Fortunately, businesses have time to make needed changes. While there has been a lot of hype about machine learning, the market is in a nascent stage of development. More time will be needed for organizations to put all of the pieces in place to fully take advantage of the technology.
At the same time, though, there is no doubt that machine learning will eventually reshape marketing. “Machine learning frees up marketers’ thinking,” IDC’s Murray concludes. “They have more data on more people than at any other time, and the power of industrial analytics is growing. Increasingly, businesses will compete on their idea of what drives customer engagements: How can we create value-added services on top of what we try to sell? That is where the new customer loyalty will come from.”
Paul Korzeniowski is a freelance writer who specializes in technology issues. He has been covering CRM issues for more than two decades, is based in Sudbury, Mass., and can be reached at paulkorzen@aol.com or on Twitter at #PaulKorzeniowski.
Making Sense of Machine Learning
At one time, individuals punched cards that computers then read as part of their programming. Through the years, computer software has taken on more of the work that humans once completed. As technology has evolved, terms arose that described new system capabilities around intelligence. Here are just a few of them:
Automation—the simplest form of computer intelligence. Here, a computer system completes one specific task. For instance, a network monitoring program automatically sends an alert to a technician’s phone when response times go over a predefined limit.
Orchestration—the next step in the process. Here, the system completes a number of tasks autonomously. Configuring a server is one area where orchestration has recently taken hold.
Artificial intelligence—a term that emerged in the 1950s to describe actions that computers could take that possess the same characteristics as human intelligence and some degree of reasoning. Through the years, various systems have been programmed to perform a range of activities, like image classification on Pinterest.
Machine learning—a field of study that gives computers the ability to learn without being explicitly programmed. This type of programming is often referred to as unsupervised because the technology identifies patterns, builds insights, and automatically acts on those insights. Here, input shifts from people teaching computers via code to teaching with examples.

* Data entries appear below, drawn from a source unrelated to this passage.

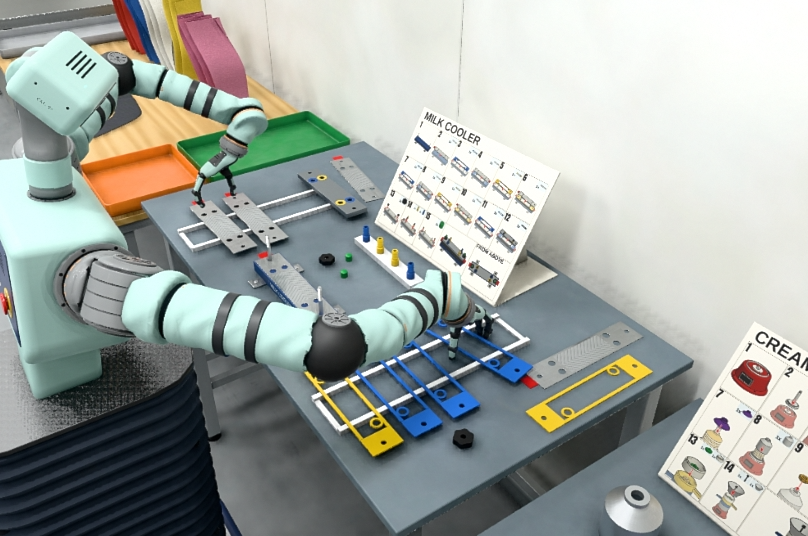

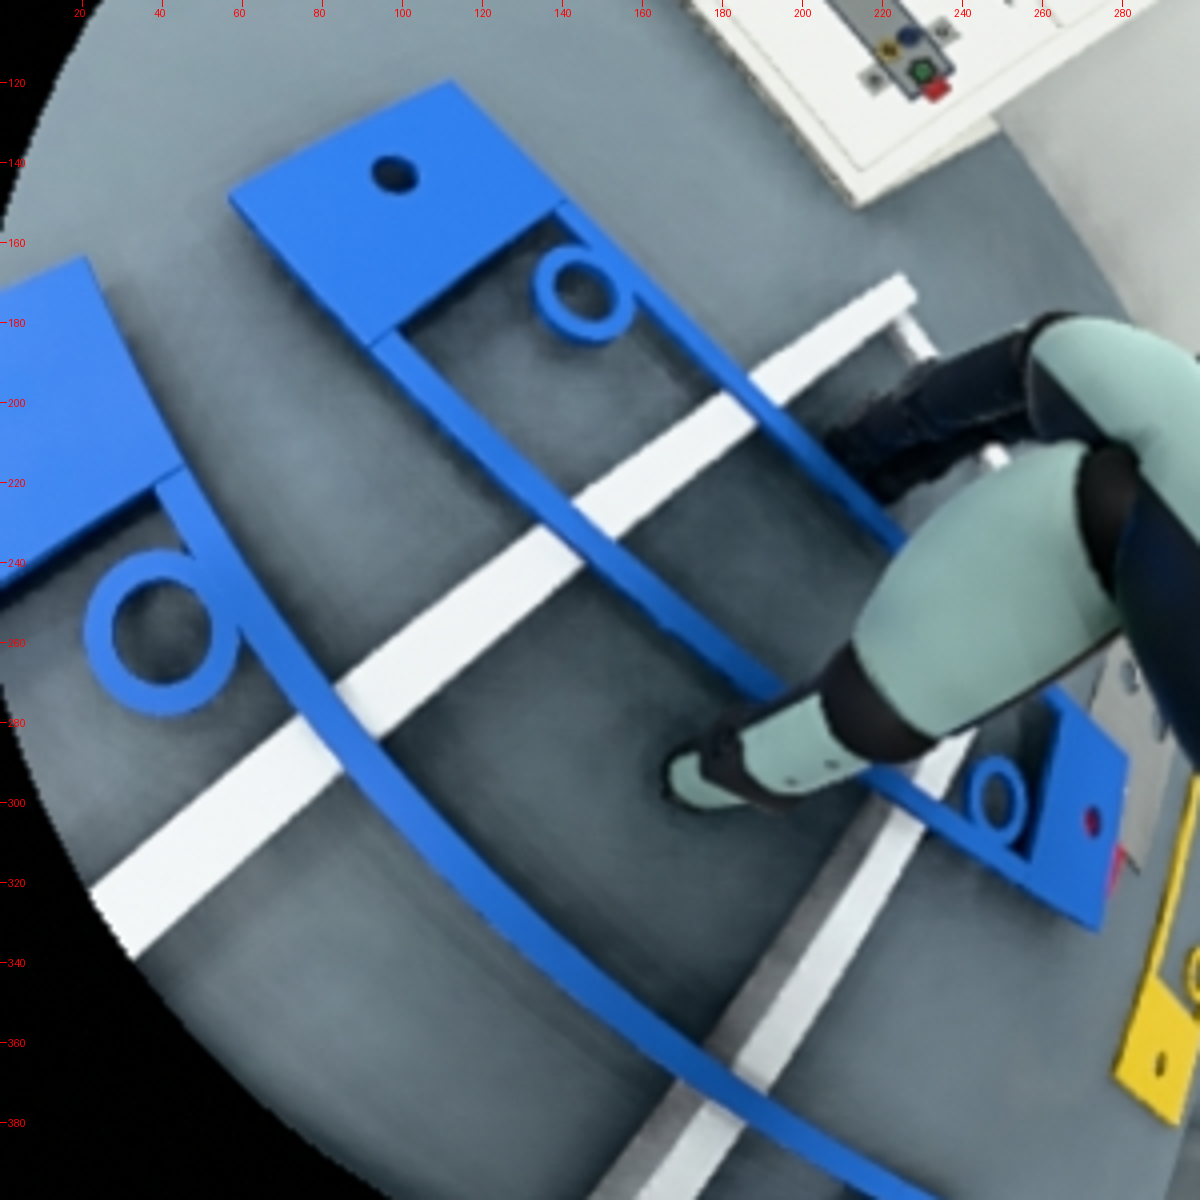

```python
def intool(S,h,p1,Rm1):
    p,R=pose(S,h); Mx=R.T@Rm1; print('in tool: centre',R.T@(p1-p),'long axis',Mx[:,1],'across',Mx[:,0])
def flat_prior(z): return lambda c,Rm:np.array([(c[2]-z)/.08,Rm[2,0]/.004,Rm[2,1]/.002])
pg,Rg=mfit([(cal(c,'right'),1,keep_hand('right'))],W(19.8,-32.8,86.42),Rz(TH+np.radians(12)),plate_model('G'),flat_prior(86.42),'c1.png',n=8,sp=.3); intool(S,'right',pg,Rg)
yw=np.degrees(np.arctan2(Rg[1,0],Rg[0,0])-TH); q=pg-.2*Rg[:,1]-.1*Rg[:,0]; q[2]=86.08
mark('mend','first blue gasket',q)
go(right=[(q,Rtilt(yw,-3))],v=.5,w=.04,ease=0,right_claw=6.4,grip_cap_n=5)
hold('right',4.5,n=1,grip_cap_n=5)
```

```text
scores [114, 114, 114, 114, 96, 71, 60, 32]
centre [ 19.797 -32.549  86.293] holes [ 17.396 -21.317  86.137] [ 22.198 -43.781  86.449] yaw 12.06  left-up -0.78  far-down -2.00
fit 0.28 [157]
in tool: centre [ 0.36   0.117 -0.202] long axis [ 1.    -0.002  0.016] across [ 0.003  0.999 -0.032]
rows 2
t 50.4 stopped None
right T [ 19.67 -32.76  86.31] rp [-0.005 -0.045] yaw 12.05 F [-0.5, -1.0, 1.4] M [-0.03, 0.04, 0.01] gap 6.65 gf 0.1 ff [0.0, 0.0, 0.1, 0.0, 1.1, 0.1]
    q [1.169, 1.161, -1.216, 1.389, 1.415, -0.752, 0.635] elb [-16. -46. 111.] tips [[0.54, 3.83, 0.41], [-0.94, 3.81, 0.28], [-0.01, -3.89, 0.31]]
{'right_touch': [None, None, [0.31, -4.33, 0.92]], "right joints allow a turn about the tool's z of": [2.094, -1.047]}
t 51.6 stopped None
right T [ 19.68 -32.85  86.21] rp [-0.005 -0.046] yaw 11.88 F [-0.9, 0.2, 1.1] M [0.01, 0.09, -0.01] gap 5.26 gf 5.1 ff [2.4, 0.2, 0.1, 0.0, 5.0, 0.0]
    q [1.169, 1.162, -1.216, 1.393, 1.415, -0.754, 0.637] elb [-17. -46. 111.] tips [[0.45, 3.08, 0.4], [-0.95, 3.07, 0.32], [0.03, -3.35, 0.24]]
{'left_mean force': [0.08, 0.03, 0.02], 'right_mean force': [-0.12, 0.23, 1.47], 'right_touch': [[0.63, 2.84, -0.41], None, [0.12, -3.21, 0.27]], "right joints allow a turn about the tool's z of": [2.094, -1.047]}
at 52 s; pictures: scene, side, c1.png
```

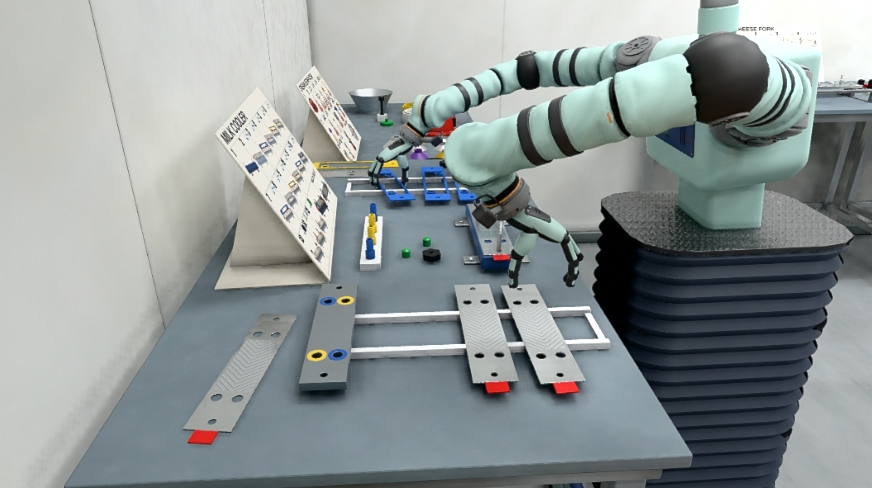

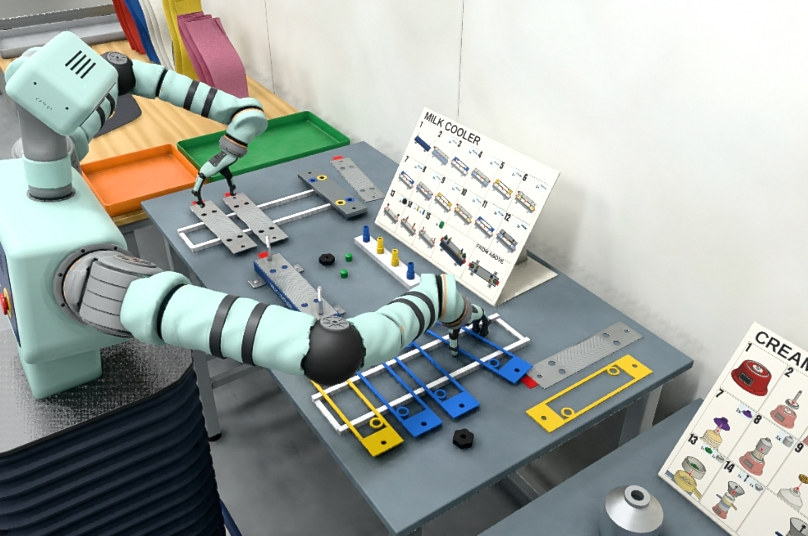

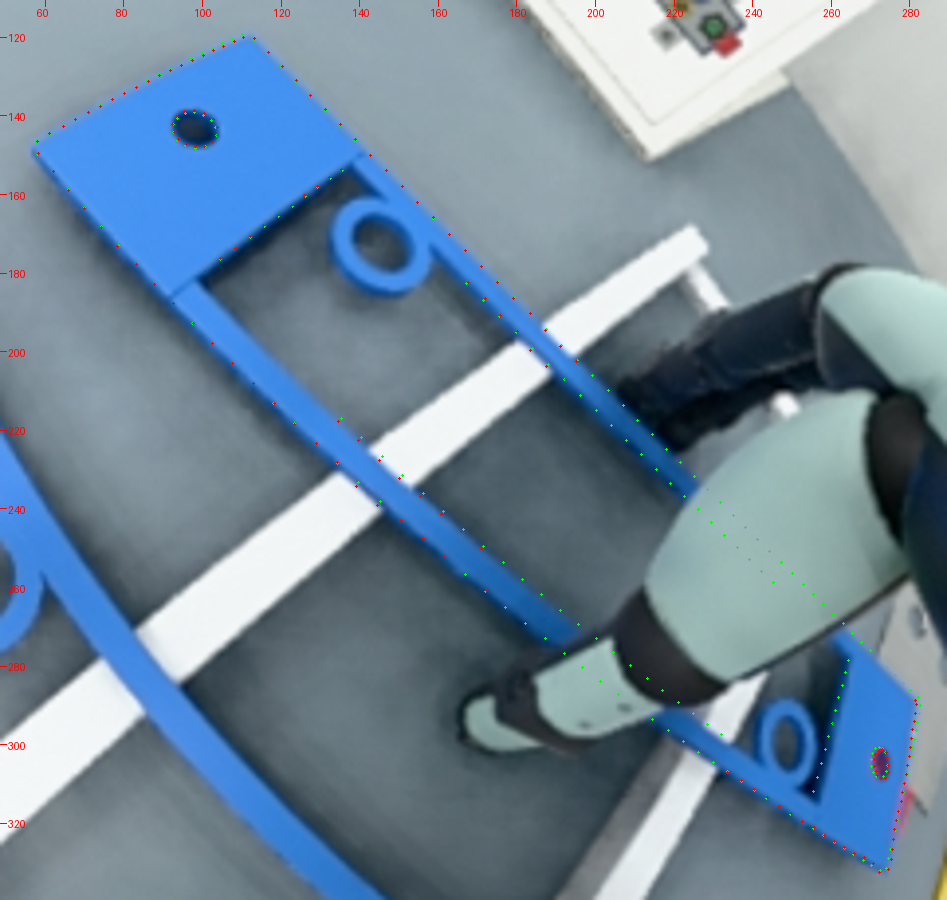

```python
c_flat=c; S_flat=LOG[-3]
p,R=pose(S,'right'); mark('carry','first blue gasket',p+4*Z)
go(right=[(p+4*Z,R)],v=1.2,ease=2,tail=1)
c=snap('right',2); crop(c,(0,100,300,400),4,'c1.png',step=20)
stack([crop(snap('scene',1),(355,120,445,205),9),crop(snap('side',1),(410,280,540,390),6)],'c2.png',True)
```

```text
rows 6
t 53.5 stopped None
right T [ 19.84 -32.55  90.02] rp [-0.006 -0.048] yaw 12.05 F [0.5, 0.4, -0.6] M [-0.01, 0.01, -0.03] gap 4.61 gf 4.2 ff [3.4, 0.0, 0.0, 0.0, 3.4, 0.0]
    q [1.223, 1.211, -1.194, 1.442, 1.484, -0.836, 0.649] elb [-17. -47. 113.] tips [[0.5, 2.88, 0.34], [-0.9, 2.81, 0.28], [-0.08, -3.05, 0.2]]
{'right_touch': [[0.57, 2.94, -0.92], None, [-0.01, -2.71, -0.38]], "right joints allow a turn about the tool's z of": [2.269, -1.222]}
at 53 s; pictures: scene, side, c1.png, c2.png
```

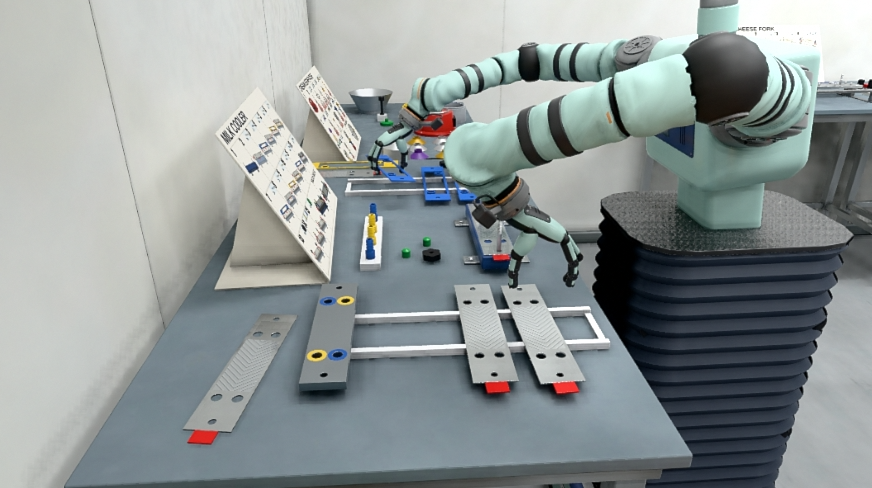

Neural networks (also known as deep learning)—this is the next step. The approach was inspired by an understanding of the biology of the human brain. Here connections are more free-flowing than traditional linear programming. In the brain, any neuron can connect to any other neuron within a certain distance. With neural networks, programs have more connections and can draw more complex conclusions. Neural networks have taken on tasks such as colorization of black-and-white images and automatic handwriting generation.
While the various terms are helpful in understanding how these solutions work, they lack precision, and overlap is common. Also, new terms will emerge as the technology takes further shape, experts agree. —P.K.